Sheila Orlando: The Corona Effect–A Student Perspective

Sheila Orlando, a senior double majoring in Mathematics and Secondary Education, provides us with our final Student Fellows blog of the 2019-2020 academic year. We asked Sheila to provide her perspective on the shift to online learning we have all undertaken in response to our current health crisis.

As March 27th approached, I looked at the dress I had bought for spring ball sitting in my closet. This was an event that I did not take advantage of attending my junior year, but that was no problem—I had senior year to enjoy it, after all. As I stared at my dress, I realized that I would not be dancing and enjoying a night with my peers but rather would be spending another night in quarantine.

I know that throughout the next couple months I will feel this way many times. I will miss what was supposed to be my last day student teaching, our Senior Week night at Foxwoods, and our May graduation. All of these events were things that I was looking forward to and as these days approach it becomes clear that we will not have the opportunity to see these moments and make these memories. As my roommates and I Zoom one another to check in and be together I regret not taking advantage of the last nights I had living with my best friends. I already miss the nightly talks and laughs I had each day with my direct roommates.

The emotions are high for us seniors as we face our worst fears; missing out on our last classes and our last few months to spend with our roommates, and those who have made our college experience all that it is. But missing friends and special events are not the only challenges students face right now. Many of us are also unsure of what we should be expecting from our school work to finish up their spring 2020 semester. From speaking with my peers and evaluating my own experience, I have come to realize that navigating the final weeks of the semester successfully will require students and faculty to work together on some shared actions: keeping open communication, having clear directions/expectations, and having empathy for one another. Keeping these three priorities in mind will help all members of our community remain on track with our education, and help one another get through this time of crisis.

Open Communication

Quickly switching to an online platform after completing half of a semester is a very strenuous thing to do. Students are already used to their schedules and professors are aware of how they are going to best communicate the material to the students. For both students and professors, this transition is challenging. Something that students will be looking for over the next few weeks is the ability to have open communication. Because professors will not have open office hours as they would before, students are going to require aid in different ways. Students will need to have the ability to email their professors and quickly get in touch with them, or be able to set up zoom meetings. This will allow students to get their questions answered and ensure that professors are having the chance to provide all the information they can to their students.

I have personally been able to reach out to my professor and speak with her about my experiences during this time and ask the questions that have been building up for me. She was happy to speak over Zoom after the allotted class time has ended, and answer emails trying to clarify what I have asked as quickly as possible and to the best of their ability.

Clear Expectations

Along with open communication, it is going to be very important during this time for the directions for assignments and expectations for the course to be extremely clear. Clearly stating what needs to be accomplished during the course will help students understand how to remain on top of their school work and be successful. The more explicit the directions are, the less questions the students will have, and the faculty and students will be on the same page moving forward.

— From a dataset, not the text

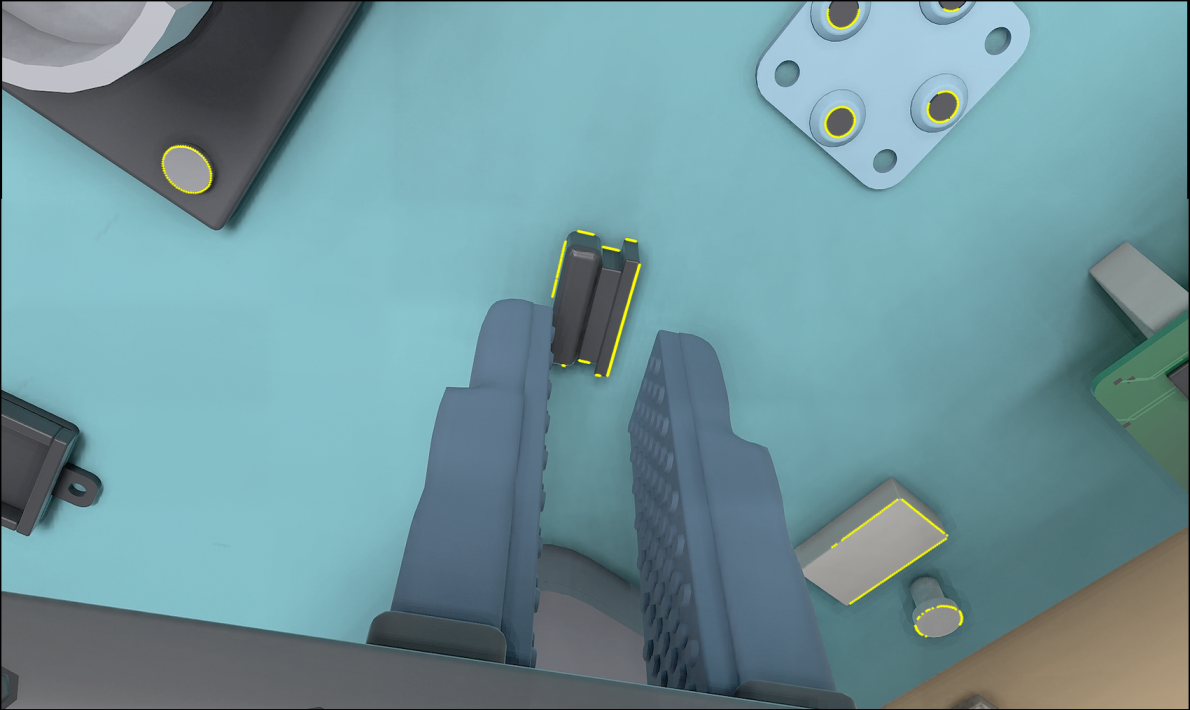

It would be very helpful for students to be able to see examples of what is expected of them. A detailed assignment sheet for the students to reference as they work would be nice to use throughout the duration of projects and assignments. Professors could also record a short video in which they review the assignment sheet orally, and students can review that video to answer questions they may come up with when working. Along with this video, they could create an open discussion forum in which students can post their questions. If all students can add to this discussion then they can receive answers to their questions and can check if the question that they had was already asked and answered by someone else.

Empathy

Even with open communication and clear expectations, a change this drastic to students is going to be difficult. Students and faculty alike are going to get frustrated. Technology may not work correctly, and faculty may be confused about what is the best course of action to take in the moment. Recognizing that all members of our community are going through the same adjustments and confusion as to what this pandemic means for our school year, we can bring ourselves together to take each day, and each class, one at a time until we are all back together again.

Conclusion

So much is being left up in the air right now, but that doesn’t mean it’s all negative.  As a community, we are learning to lean on one another in ways that we have not had to before.

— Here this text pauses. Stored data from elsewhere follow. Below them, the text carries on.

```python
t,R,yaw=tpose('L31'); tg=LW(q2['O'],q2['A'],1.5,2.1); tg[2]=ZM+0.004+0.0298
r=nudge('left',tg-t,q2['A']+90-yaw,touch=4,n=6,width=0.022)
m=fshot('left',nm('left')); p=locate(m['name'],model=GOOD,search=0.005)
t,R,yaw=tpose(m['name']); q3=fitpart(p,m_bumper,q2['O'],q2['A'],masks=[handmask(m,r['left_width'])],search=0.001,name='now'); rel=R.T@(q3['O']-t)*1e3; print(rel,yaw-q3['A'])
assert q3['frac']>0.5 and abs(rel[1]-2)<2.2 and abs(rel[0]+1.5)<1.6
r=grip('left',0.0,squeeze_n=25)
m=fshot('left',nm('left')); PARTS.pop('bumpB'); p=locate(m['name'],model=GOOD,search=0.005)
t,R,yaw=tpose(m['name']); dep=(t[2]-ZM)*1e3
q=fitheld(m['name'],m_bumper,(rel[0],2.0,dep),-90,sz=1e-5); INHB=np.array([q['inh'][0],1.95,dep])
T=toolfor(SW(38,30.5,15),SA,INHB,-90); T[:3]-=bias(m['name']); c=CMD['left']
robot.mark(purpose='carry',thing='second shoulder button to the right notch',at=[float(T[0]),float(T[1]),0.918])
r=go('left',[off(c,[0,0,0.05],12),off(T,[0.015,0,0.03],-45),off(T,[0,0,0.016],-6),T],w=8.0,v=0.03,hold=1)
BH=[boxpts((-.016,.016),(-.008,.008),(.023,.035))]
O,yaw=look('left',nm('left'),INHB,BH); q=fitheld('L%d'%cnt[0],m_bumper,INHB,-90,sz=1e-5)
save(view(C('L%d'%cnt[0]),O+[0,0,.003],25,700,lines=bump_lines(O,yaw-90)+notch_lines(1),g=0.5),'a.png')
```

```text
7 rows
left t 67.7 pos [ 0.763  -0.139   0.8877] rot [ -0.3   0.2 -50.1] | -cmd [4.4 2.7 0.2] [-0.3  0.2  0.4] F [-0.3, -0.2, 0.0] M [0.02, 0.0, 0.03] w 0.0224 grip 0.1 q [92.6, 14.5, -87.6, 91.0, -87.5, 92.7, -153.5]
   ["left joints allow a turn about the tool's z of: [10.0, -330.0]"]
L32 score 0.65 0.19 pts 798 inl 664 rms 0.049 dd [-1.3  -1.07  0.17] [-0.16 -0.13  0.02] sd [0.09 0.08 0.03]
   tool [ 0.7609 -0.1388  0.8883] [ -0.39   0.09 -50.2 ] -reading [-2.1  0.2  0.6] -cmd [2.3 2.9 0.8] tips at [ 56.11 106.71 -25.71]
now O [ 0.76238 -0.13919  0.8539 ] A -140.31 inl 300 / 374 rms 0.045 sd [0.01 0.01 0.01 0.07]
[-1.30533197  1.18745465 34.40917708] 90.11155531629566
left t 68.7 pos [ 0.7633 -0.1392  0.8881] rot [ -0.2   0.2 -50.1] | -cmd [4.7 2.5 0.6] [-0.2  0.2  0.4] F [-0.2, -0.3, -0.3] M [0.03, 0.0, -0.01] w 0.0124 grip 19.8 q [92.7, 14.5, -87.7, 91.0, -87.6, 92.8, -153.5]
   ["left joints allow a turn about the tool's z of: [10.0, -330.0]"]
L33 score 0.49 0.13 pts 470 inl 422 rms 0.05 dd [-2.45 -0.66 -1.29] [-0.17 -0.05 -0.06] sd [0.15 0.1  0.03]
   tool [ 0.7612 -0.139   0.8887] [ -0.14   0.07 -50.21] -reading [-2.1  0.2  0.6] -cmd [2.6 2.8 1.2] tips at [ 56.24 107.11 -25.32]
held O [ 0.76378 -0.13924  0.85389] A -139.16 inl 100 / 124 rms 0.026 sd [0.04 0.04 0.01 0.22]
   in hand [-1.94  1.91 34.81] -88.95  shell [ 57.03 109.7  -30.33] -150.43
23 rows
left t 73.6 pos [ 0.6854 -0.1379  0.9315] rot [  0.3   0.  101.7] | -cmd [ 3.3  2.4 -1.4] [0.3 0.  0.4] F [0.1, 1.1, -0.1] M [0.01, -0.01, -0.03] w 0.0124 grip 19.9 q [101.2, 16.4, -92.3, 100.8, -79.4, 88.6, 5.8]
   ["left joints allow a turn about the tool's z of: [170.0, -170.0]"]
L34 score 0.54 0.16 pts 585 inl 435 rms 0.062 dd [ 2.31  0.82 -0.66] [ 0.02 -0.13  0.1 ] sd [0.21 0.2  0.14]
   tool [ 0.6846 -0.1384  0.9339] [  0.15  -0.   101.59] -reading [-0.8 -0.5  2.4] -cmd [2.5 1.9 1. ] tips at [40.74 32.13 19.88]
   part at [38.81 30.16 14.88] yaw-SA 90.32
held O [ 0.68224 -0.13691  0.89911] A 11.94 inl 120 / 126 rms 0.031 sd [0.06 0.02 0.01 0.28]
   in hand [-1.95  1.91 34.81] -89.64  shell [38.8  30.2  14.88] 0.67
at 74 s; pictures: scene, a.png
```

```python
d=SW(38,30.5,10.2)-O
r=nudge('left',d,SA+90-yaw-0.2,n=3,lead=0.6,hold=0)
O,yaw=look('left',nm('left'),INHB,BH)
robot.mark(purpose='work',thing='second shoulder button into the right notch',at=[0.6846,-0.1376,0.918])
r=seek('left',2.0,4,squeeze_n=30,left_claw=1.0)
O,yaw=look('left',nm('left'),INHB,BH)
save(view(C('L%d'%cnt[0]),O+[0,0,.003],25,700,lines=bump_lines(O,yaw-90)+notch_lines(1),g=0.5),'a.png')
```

For the senior class, our focus is still on completing our courses and hopefully getting to attend a commencement ceremony where we will receive the diploma we have worked diligently for four years to earn. At this time, we are all anxiously waiting to find out how the remainder of the year, and the future of this disease, will play out. After the first couple days of classes, I am keeping the faith that this too shall pass, our Assumption community will soon be together again, and we will be there to help one another through this stressful and difficult time.